Usually it is very easy to say how big the engine is in the car just by looking at the numbers on its body. Audi‘s have it written on the back and it is very clear and easy to understand. However, not the German luxury car manufacturer decided to confuse everyone by introducing a completely new designation system. Why? How will it work?
Now it is very easy. 2 litre engine Audi will have 2.0 TFSI or TDI written on the back. That tells you immediately how big the engine is and there are no additional questions. In fact, you don’t even have to know your car that well – these two numbers are universally understood by everyone in repair shops and car parts stores. So why change it?

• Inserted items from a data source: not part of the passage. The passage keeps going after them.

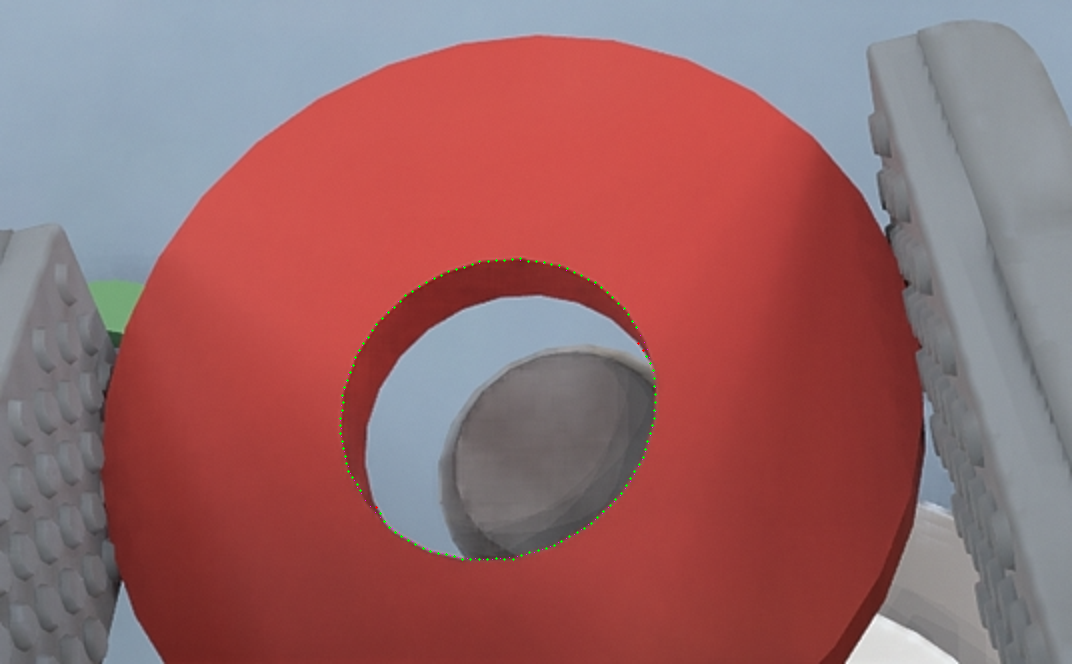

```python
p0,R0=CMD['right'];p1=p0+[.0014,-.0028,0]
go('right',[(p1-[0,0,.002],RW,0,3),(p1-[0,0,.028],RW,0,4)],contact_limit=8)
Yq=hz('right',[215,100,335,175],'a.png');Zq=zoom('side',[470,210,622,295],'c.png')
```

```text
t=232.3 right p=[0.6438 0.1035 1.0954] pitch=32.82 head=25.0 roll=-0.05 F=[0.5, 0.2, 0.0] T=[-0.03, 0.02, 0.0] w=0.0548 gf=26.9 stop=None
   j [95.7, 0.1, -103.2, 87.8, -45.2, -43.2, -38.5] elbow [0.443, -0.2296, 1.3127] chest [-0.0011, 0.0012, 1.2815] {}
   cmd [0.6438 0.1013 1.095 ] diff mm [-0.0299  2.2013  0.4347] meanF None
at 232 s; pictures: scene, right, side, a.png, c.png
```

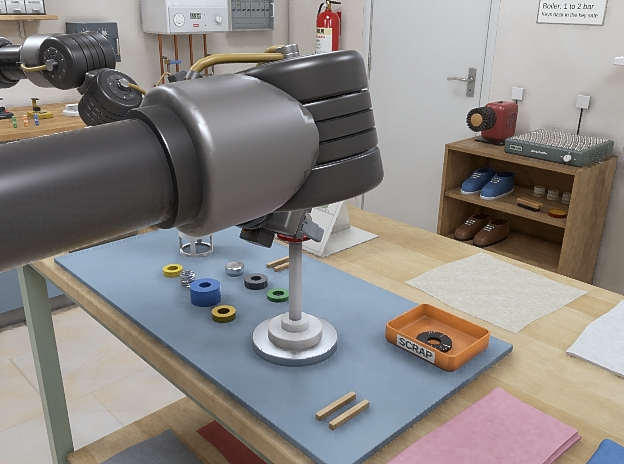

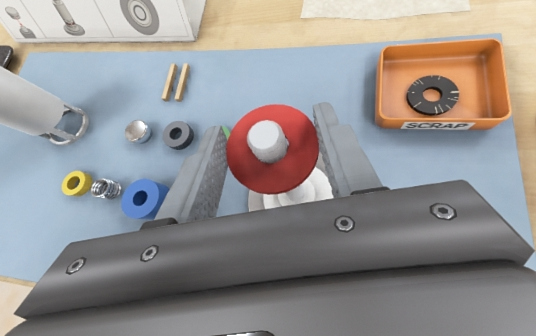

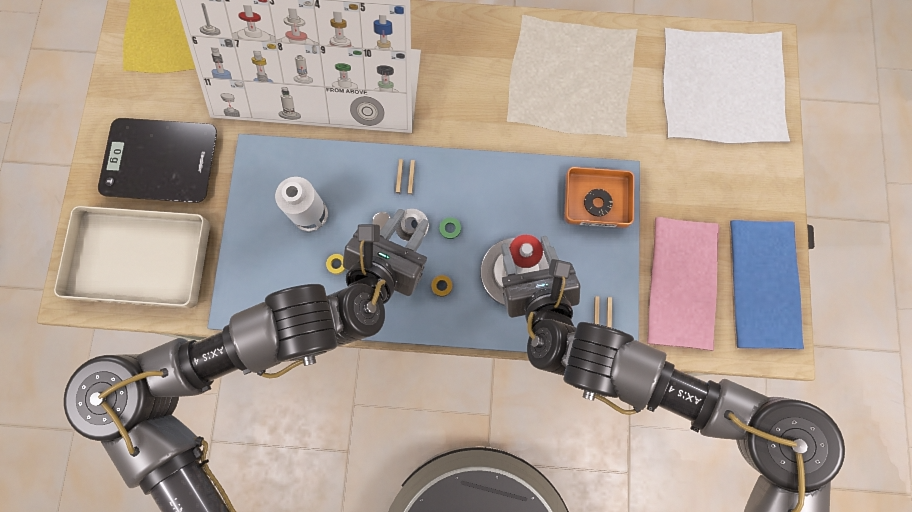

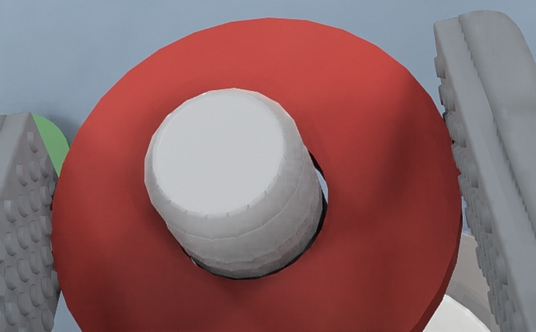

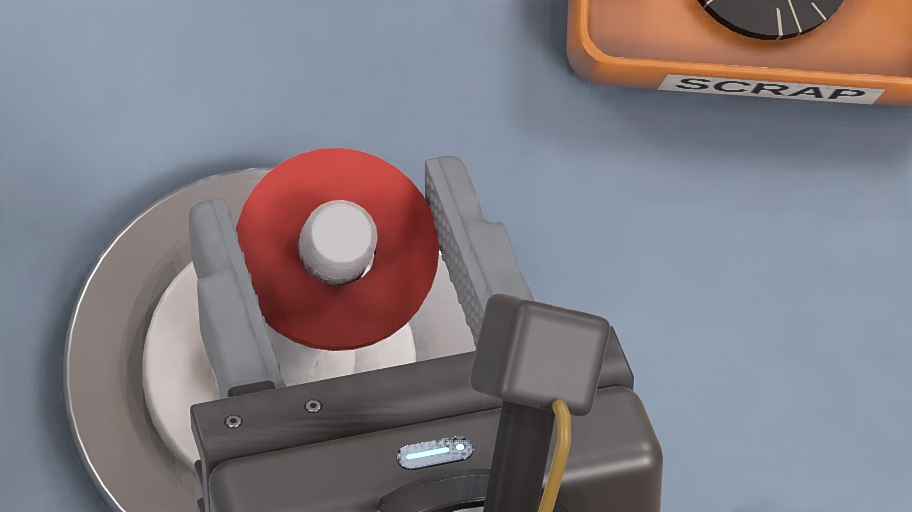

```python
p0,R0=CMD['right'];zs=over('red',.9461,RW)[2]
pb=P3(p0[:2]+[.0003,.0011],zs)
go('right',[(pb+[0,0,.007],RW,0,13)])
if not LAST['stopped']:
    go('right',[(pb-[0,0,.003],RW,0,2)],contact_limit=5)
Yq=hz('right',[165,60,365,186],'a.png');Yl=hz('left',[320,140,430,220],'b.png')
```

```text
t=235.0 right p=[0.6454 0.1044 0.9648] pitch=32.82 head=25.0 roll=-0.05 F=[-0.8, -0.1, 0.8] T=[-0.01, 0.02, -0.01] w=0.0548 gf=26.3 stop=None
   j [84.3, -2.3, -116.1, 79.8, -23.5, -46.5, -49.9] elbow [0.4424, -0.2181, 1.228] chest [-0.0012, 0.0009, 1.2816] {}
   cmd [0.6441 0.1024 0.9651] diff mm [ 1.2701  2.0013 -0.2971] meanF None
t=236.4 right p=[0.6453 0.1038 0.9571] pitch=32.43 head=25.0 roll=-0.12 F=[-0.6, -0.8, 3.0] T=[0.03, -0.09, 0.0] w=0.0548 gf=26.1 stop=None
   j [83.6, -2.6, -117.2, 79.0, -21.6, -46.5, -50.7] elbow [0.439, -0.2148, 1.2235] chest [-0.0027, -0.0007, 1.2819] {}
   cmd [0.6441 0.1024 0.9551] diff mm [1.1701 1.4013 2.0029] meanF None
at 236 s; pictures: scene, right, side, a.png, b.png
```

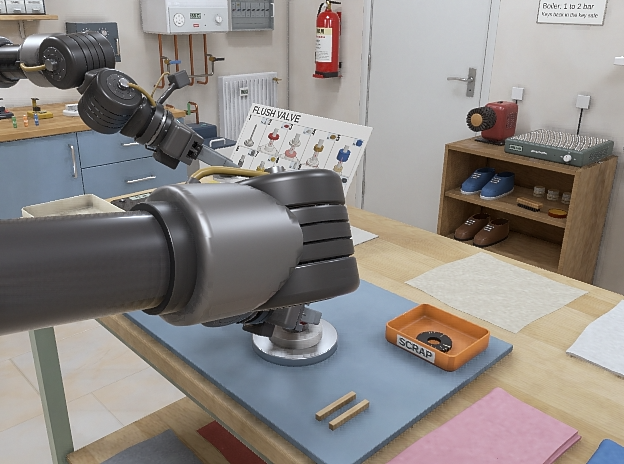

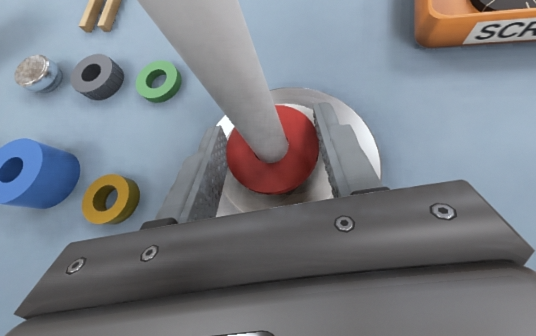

Audi decided that engine displacement does not tell the full story of the car. In fact, it makes very little difference nowadays and power is more important. And so, the new numbers are going to reflect the power output and not the engine capacity. But it is not as easy as you may think. If a car produces 81 kW it is not going to say “81” on the back – instead, there will be a number 30. 30 is going to represent power outputs of 81-96 kW, 45 badge will be glued on all cars making 169- 185 kW of power and so on. The most powerful Audi vehicles are going to have a number 70, indicating that the powertrain is pushing more than 400 kW. This change is coming because of alternative powertrains gaining a bigger share of the market.
Electric vehicles don’t have engine displacement figures, so how people should identify their power just by looking at them? And how relevant engine capacity is when we’re talking about hybrid vehicles? These are all questions that pushed Audi to make this decision. Dr. Dietmar Voggenreiter, Board of Management Member for Sales and Marketing at Audi, said: “As alternative drive technologies become increasingly relevant, engine displacement as a performance attribute is becoming less important to our customers. The clarity and logic of structuring the designations according to power output makes it possible to distinguish between the various performance levels”.
So the goal is to have a unified system. However, S and RS variants are going to retain the traditional designation system. This is all very complicated and weird, but Audi is going to stick with its decision, so drivers are going to have to adapt and look at powertrains a little bit differently.
The first car to kick off the new system is going to be the new A8. Large executive saloon with 3 litre V6 engine is not going to be marked 3.0 TDI. Instead, we will see it called Audi A8 50 TDI if the engine is diesel and A8 55 TFSI if petrol. Looks unnecessarily confusing, but maybe Audi is seeing something we don’t.